A more mature approach is to break down tasks:
- Use cheaper models for simple tasks;
- Use strong models for complex tasks;
- Prioritize low-latency models for high-frequency tasks;
- Switch to backup models after failures;
- Only use vendors that comply with data policies for sensitive data.
This is precisely the use case for OpenRouter.
It may not necessarily help you find the "strongest model," but it can help you balance between effectiveness, price, speed, and stability.
The third change is that AI applications are moving from chat interfaces to intelligent agents.
Intelligent agents can call tools, read files, search the web, execute tasks, and make multiple continuous calls to models.
Compared to regular chats, intelligent agents consume more tokens and rely more on stability.
This is a positive for OpenRouter.
Because the more calls are made and the longer the chain, the more developers need routing, backup, logging, cost control, and vendor management.
This is also why OpenRouter's financing announcement emphasizes that AI is moving from experiments to critical production applications and intelligent agent scenarios.

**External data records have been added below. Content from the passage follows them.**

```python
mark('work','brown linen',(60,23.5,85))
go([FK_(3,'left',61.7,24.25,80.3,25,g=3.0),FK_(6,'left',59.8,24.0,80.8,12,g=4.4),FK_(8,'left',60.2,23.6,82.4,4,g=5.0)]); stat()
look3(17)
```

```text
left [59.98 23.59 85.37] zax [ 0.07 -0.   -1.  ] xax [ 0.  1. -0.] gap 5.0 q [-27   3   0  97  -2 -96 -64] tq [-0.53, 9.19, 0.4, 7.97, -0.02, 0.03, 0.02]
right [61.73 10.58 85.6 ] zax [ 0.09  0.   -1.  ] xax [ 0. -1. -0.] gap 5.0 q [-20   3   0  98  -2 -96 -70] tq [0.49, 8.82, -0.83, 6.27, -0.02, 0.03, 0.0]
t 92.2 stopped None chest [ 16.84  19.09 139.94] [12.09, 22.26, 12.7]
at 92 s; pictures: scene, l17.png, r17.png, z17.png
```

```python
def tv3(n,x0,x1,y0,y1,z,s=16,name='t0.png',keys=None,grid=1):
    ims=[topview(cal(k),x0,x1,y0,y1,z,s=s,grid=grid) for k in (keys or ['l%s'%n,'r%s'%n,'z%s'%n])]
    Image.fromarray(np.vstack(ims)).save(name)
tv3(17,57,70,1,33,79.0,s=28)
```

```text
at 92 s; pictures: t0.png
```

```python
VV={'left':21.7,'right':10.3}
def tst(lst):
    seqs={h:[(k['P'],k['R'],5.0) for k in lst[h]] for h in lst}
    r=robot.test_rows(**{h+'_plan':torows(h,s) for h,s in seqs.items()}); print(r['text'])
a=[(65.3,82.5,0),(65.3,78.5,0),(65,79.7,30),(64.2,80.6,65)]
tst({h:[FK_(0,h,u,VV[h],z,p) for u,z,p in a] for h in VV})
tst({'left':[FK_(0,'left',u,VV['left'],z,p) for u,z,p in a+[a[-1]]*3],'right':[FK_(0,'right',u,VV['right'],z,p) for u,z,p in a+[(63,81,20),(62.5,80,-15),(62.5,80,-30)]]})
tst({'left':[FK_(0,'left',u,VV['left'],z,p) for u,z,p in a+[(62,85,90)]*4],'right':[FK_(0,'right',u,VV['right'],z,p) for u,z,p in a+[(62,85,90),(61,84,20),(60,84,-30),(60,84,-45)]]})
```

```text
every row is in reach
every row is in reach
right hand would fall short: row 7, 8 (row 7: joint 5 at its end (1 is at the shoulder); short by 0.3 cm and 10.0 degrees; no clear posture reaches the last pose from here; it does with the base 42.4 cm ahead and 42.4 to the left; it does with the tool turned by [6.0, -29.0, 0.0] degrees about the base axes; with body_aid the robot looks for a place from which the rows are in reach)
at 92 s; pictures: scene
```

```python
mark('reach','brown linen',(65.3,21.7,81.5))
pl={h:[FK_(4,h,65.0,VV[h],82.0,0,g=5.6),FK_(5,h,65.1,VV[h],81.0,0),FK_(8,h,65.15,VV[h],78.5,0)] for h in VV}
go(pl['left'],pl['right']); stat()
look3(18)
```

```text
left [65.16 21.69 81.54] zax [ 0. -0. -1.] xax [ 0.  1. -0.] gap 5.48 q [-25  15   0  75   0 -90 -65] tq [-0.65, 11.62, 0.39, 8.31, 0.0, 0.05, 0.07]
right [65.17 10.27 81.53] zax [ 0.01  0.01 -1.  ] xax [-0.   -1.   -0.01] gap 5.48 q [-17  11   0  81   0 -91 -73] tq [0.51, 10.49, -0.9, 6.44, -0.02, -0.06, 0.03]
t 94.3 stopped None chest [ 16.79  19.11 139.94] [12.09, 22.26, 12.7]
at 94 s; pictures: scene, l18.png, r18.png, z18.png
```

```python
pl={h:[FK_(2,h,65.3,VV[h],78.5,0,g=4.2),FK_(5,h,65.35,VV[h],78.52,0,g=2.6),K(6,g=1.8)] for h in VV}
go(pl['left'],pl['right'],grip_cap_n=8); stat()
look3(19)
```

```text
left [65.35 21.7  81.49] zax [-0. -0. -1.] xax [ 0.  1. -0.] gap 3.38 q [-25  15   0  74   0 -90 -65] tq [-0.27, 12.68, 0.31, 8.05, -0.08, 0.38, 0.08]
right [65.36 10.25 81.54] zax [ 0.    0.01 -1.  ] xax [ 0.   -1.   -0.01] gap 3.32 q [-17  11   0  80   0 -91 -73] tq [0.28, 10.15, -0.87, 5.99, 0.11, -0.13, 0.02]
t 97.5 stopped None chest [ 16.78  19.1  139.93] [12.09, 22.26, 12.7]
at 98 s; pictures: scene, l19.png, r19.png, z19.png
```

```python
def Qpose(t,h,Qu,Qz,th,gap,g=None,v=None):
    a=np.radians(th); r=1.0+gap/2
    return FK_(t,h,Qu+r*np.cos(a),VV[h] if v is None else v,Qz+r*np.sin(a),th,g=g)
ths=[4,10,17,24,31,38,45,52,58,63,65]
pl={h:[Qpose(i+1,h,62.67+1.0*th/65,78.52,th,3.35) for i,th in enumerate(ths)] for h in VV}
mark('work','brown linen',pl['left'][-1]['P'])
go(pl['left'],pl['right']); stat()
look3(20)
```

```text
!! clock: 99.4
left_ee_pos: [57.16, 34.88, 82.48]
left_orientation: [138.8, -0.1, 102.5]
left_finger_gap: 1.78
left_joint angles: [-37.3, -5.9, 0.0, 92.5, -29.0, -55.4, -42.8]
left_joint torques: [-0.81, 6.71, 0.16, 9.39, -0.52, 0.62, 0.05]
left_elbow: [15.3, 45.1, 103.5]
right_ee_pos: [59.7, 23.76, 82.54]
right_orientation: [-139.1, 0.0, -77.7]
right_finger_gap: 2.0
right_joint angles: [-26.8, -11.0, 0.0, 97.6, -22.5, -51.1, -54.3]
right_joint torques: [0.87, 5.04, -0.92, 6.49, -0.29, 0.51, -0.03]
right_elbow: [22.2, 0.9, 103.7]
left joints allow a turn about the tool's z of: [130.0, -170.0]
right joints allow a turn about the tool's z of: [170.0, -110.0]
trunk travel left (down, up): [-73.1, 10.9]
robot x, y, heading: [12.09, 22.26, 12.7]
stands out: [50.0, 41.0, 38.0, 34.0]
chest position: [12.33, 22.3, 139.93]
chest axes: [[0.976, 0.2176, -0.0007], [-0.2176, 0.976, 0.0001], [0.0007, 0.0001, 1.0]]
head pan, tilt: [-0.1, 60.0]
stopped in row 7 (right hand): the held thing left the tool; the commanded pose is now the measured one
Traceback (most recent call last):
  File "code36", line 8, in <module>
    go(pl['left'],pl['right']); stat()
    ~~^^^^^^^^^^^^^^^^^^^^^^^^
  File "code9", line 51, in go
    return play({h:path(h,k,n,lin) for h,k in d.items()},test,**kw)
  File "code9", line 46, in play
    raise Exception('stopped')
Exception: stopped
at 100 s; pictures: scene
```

Its growth essentially stems from the increase in AI calling volume.
This business also has risks
OpenRouter is well-positioned, but not safe.
It is positioned between model companies, cloud vendors, and application developers. This position has value but can also be easily squeezed.
The first risk is that large companies may build in-house.
For small teams, OpenRouter is very convenient.
But for large enterprises, model routing, permissions, logging, and cost management can also be handled internally or outsourced to cloud vendors.
Especially for clients in finance, healthcare, and government, they may care more about data control and private deployments.
To enter these clients, OpenRouter cannot rely only on "having many models." It must delve deep into permissions, audits, data policies, vendor management, and enterprise support.
The second risk is that cloud vendors will also create model gateways.
AWS, Google Cloud, and Azure, these cloud platforms, already have enterprise clients, billing systems, permission systems, and compliance capabilities.
They can easily integrate multi-model calls, routing, monitoring, and cost management as part of their cloud services.
OpenRouter's advantage is its openness and neutrality, with broader model coverage and faster access.
However, cloud vendors' advantages lie in customer relationships and enterprise procurement processes, making this a long-term competition.
The third risk is the relationship with model vendors.
OpenRouter drives traffic to model companies but also distances model companies from final developers.
As the platform grows larger, it will control more user relationships and model usage data.
Model vendors want distribution but are also concerned about having their bargaining power weakened.
Such intermediary platforms are often welcomed by suppliers in the early stages; however, as they scale, the relationship becomes more delicate.
The fourth risk is the potential to lower platform fees.
OpenRouter charges a 5.5% platform fee, which seems low now.
But if similar services proliferate, developers will compare prices, stability, model coverage, and enterprise features.
If some competitors are willing to offer lower rates or if cloud vendors bundle such capabilities into existing services, OpenRouter will need to prove that it is more than just a "request forwarder."
It must continuously provide better routing, stronger model coverage, more transparent pricing, more stable services, and more comprehensive enterprise control.